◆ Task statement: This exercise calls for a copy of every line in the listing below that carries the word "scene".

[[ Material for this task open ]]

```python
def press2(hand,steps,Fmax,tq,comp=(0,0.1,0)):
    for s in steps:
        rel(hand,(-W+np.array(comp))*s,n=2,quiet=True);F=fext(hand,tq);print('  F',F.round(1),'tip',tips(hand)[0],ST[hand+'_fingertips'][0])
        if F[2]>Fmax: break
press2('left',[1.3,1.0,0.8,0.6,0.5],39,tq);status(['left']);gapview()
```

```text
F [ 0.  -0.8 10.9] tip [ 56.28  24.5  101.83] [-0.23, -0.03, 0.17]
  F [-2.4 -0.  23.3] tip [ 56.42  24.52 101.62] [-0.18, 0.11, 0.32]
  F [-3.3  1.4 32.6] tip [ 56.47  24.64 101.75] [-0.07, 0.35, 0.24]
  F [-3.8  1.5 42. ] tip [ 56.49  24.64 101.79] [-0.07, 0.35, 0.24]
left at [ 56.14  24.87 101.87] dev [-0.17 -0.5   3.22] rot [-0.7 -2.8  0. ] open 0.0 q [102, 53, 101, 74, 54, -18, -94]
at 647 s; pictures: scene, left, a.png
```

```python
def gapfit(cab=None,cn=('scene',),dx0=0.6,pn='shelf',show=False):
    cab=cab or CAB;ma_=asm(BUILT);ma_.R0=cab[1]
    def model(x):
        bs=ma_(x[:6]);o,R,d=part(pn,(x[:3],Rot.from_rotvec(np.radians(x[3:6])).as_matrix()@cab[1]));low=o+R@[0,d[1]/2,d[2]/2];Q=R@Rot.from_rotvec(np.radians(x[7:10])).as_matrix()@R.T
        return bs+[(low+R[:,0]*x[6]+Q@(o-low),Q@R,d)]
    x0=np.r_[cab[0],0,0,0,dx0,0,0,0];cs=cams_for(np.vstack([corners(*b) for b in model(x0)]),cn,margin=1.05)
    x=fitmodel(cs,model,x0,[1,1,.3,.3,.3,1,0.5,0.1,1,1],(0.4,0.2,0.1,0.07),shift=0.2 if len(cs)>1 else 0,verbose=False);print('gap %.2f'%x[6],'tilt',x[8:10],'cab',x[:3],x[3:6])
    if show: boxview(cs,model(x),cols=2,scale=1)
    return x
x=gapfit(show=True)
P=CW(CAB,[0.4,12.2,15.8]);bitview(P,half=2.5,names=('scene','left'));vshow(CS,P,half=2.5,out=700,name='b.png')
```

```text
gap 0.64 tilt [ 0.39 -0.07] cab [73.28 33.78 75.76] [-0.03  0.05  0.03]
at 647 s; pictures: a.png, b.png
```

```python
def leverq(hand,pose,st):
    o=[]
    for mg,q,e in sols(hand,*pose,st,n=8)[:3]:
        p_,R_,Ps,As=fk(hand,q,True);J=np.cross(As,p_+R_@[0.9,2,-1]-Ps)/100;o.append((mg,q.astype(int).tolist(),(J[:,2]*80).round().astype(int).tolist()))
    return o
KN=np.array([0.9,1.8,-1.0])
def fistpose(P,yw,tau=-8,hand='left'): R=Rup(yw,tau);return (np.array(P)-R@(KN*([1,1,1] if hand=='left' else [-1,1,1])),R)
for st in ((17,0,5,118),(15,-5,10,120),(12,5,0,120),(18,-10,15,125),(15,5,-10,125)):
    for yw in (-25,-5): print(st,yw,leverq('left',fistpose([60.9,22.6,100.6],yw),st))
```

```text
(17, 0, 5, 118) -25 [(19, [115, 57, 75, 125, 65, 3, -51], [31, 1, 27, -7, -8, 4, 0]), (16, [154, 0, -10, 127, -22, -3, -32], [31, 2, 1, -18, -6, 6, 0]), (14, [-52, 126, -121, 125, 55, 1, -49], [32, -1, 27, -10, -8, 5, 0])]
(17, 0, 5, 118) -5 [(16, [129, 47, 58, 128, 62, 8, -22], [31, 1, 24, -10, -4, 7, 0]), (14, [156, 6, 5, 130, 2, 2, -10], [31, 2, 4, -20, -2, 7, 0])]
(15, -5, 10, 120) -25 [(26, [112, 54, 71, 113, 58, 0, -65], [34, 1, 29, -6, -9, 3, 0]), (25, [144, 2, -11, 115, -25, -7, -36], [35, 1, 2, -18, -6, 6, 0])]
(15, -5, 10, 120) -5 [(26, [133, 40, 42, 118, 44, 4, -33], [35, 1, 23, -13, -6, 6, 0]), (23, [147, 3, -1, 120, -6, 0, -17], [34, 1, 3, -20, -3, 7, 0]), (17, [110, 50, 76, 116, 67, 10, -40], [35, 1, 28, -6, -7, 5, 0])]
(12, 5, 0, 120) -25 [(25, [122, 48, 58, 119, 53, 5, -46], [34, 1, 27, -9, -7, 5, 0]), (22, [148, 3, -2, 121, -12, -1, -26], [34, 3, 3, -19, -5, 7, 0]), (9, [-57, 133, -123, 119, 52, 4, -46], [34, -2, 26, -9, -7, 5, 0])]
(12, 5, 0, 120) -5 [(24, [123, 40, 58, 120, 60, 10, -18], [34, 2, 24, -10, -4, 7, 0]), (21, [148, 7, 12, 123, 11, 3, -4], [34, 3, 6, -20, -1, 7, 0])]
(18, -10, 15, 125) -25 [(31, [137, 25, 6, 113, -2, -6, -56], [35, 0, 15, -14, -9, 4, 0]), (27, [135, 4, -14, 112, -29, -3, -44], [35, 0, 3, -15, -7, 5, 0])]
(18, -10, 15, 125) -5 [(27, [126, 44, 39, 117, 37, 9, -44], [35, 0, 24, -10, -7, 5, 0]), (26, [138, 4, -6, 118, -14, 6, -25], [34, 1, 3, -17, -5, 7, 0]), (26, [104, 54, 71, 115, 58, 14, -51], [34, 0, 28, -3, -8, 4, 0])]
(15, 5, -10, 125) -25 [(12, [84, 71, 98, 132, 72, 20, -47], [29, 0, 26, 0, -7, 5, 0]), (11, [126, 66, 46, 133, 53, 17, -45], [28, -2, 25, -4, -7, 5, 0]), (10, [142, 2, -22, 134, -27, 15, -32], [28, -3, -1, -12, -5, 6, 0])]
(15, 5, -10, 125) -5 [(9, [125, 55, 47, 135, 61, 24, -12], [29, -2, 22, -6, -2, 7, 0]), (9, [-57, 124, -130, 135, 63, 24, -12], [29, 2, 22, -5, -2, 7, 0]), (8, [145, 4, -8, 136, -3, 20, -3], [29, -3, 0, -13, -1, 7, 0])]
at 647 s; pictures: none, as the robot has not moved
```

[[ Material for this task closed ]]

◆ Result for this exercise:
at 647 s; pictures: scene, left, a.png
def gapfit(cab=None,cn=('scene',),dx0=0.6,pn='shelf',show=False):
P=CW(CAB,[0.4,12.2,15.8]);bitview(P,half=2.5,names=('scene','left'));vshow(CS,P,half=2.5,out=700,name='b.png')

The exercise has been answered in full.